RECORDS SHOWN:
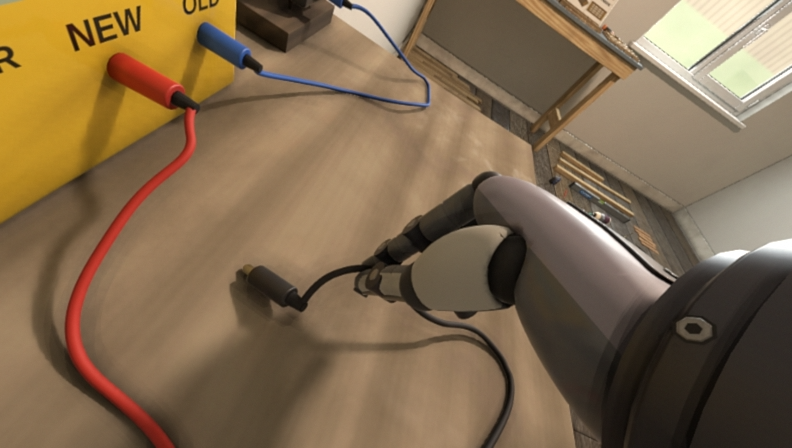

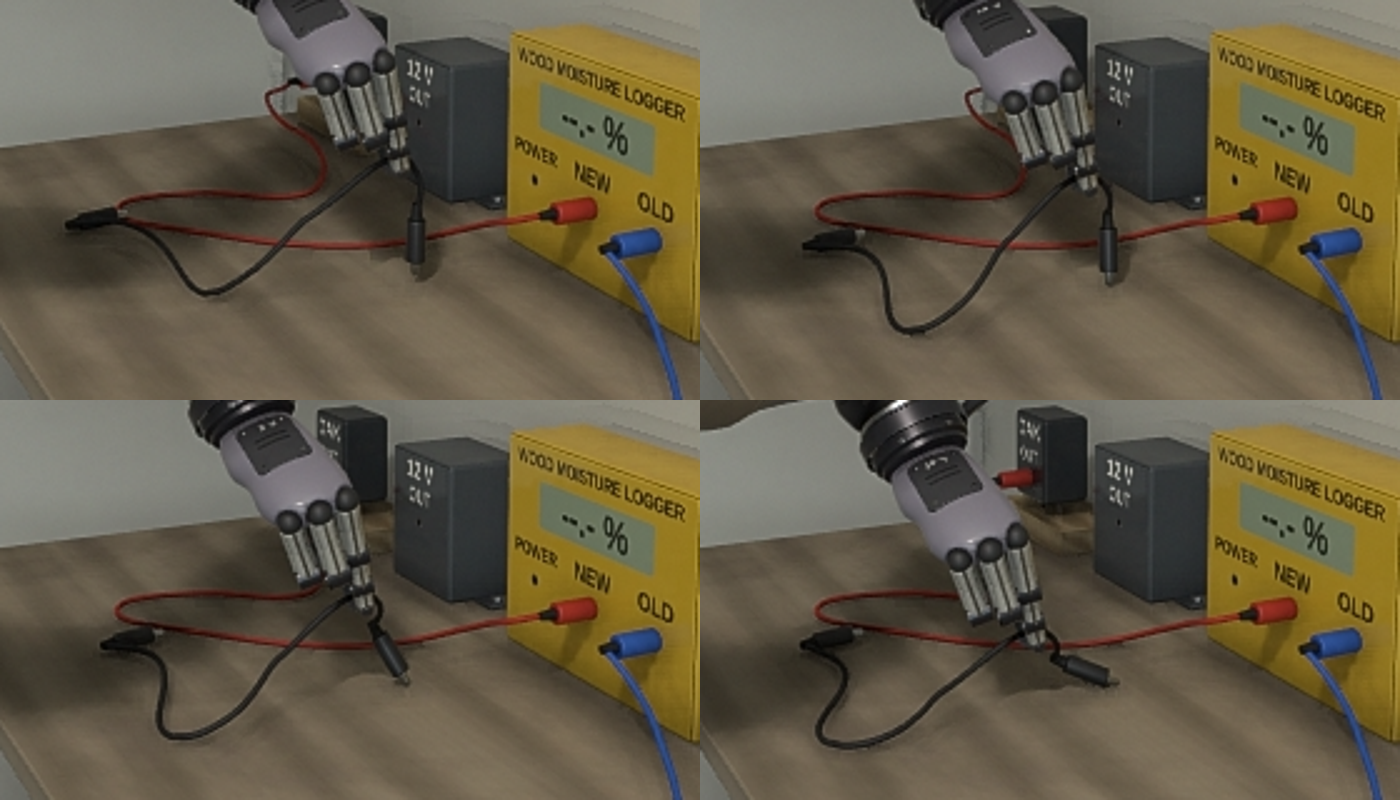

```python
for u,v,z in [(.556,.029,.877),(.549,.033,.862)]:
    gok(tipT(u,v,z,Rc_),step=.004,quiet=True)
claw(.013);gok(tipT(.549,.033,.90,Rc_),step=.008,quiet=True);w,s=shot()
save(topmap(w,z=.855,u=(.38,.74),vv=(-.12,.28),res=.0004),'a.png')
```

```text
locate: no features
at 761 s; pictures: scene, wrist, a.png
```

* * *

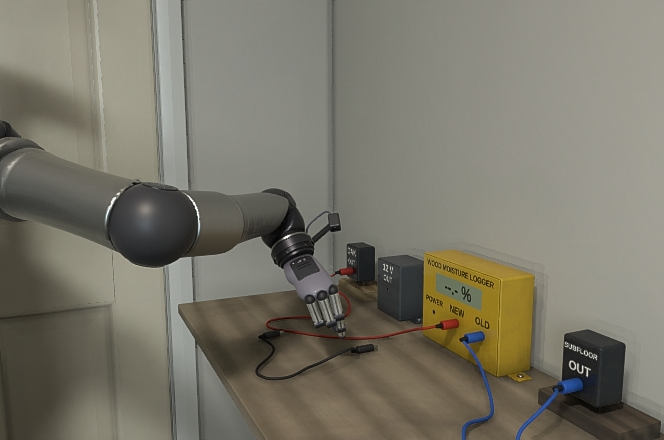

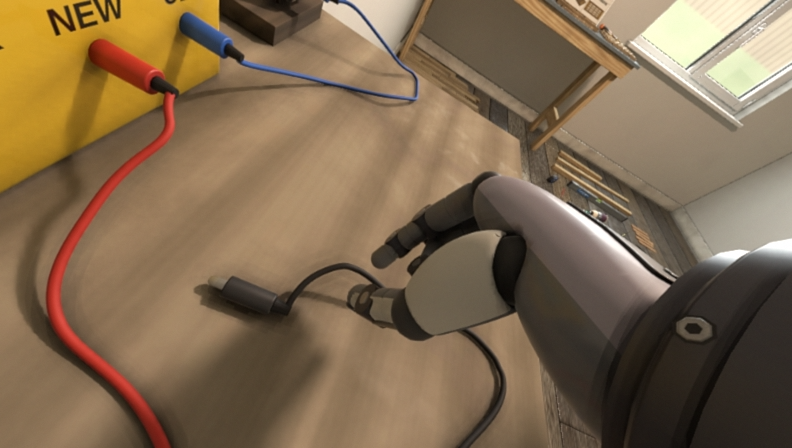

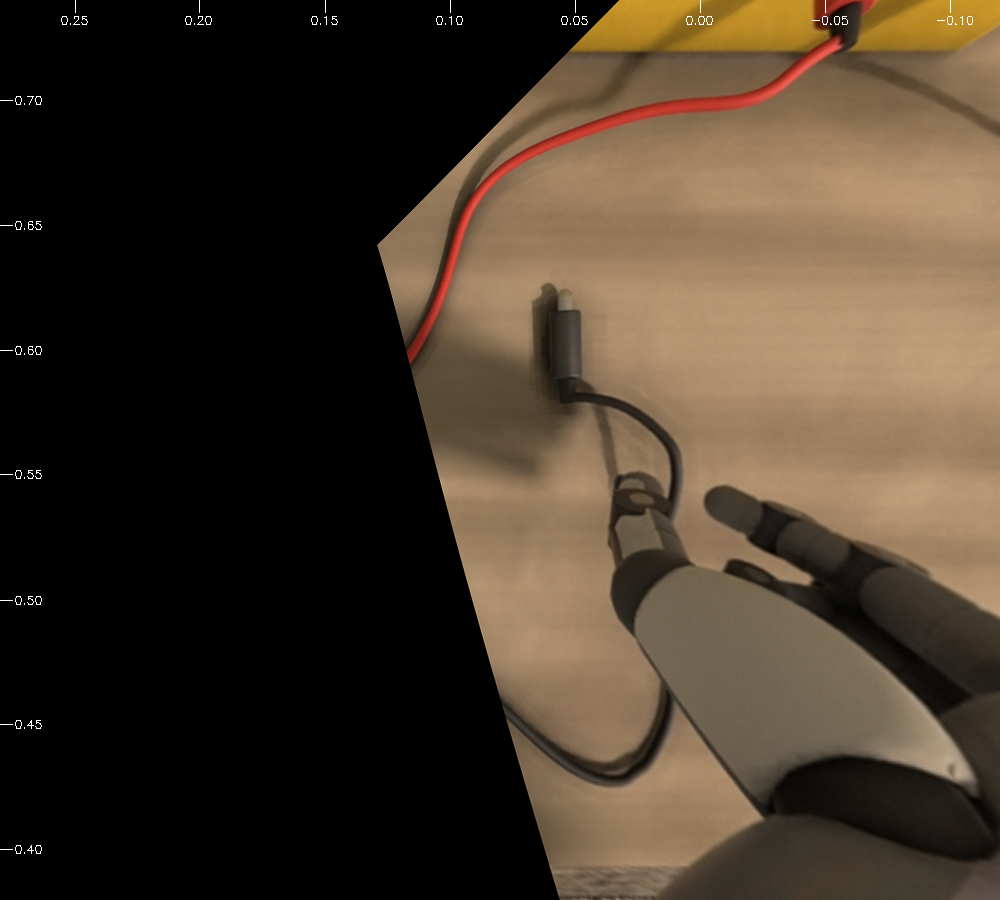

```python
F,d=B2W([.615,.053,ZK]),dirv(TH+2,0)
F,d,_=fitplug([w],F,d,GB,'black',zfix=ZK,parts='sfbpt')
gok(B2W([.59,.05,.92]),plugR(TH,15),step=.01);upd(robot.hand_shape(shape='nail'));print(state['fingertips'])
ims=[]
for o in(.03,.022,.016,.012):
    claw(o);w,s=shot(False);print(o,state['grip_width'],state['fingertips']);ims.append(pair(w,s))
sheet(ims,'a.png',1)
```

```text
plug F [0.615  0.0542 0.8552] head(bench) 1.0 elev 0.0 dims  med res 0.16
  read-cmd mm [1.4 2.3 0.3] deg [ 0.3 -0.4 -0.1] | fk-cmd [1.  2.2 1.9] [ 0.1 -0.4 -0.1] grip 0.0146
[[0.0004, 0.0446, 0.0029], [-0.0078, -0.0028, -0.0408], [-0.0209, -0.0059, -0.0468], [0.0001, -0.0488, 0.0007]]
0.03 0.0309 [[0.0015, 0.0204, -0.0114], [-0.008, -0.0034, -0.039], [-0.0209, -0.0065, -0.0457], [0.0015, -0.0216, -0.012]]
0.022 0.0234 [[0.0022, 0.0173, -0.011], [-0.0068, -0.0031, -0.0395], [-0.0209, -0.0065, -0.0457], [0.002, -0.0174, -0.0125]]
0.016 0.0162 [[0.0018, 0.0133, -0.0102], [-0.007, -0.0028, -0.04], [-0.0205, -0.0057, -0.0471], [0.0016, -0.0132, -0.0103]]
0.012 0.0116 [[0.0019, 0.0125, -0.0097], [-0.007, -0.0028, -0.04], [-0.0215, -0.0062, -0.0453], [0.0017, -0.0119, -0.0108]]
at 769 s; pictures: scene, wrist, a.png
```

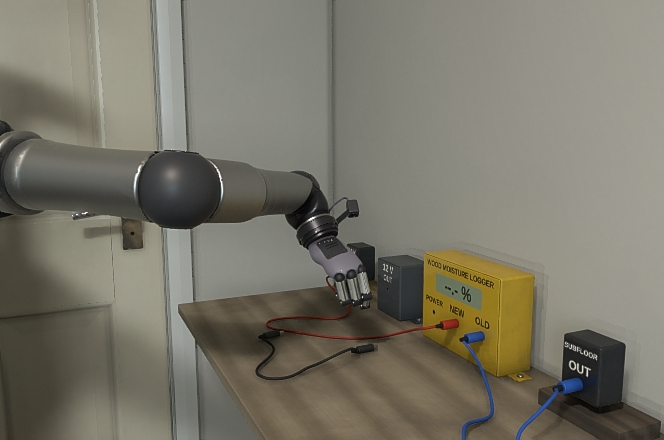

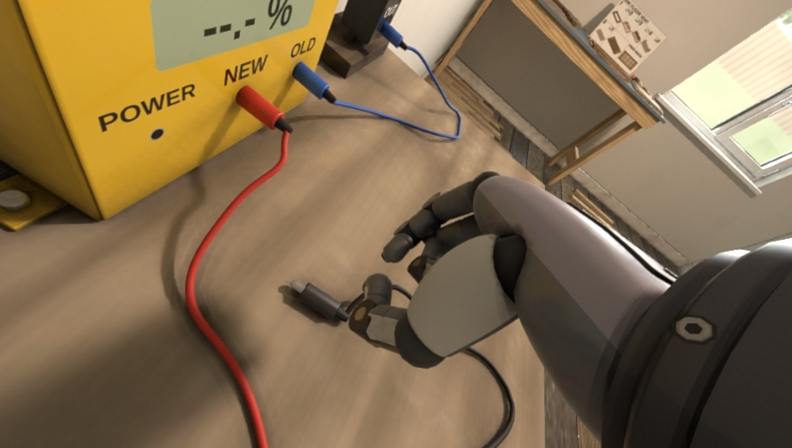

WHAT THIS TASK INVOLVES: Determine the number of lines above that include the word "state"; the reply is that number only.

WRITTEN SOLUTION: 2